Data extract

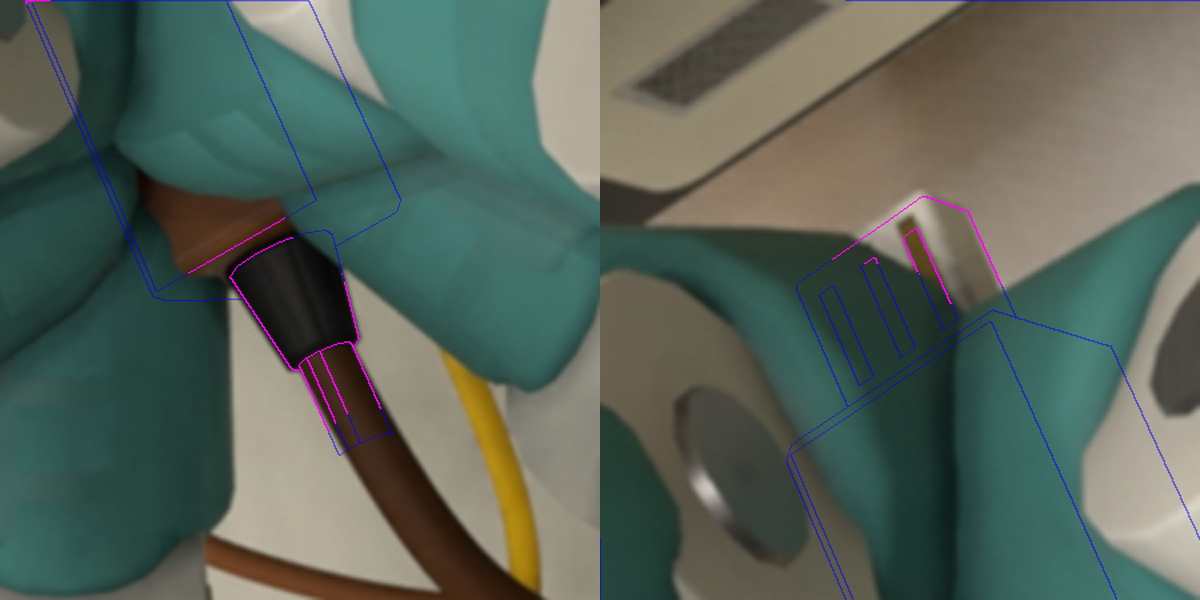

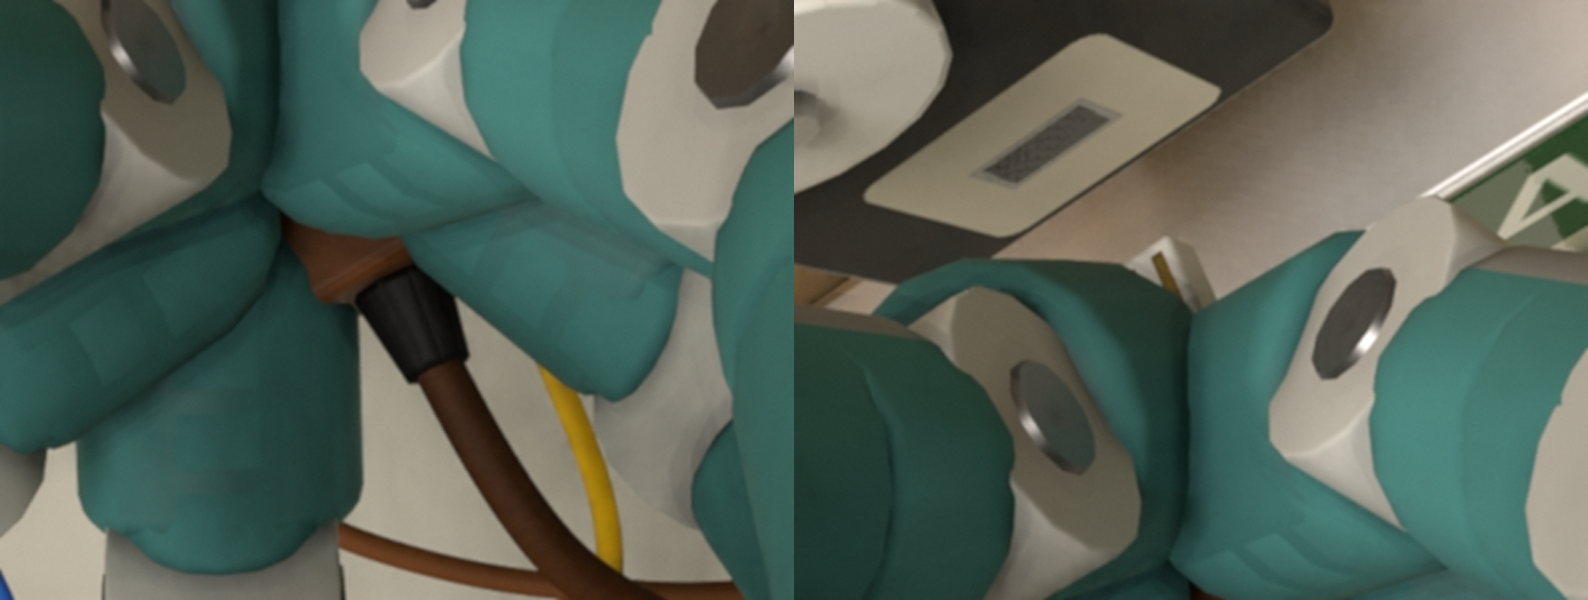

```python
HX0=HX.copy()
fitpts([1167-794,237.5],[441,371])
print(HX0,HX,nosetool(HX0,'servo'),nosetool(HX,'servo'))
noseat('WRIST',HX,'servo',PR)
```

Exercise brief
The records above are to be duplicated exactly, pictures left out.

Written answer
```python
HX0=HX.copy()
fitpts([1167-794,237.5],[441,371])
print(HX0,HX,nosetool(HX0,'servo'),nosetool(HX,'servo'))
noseat('WRIST',HX,'servo',PR)
```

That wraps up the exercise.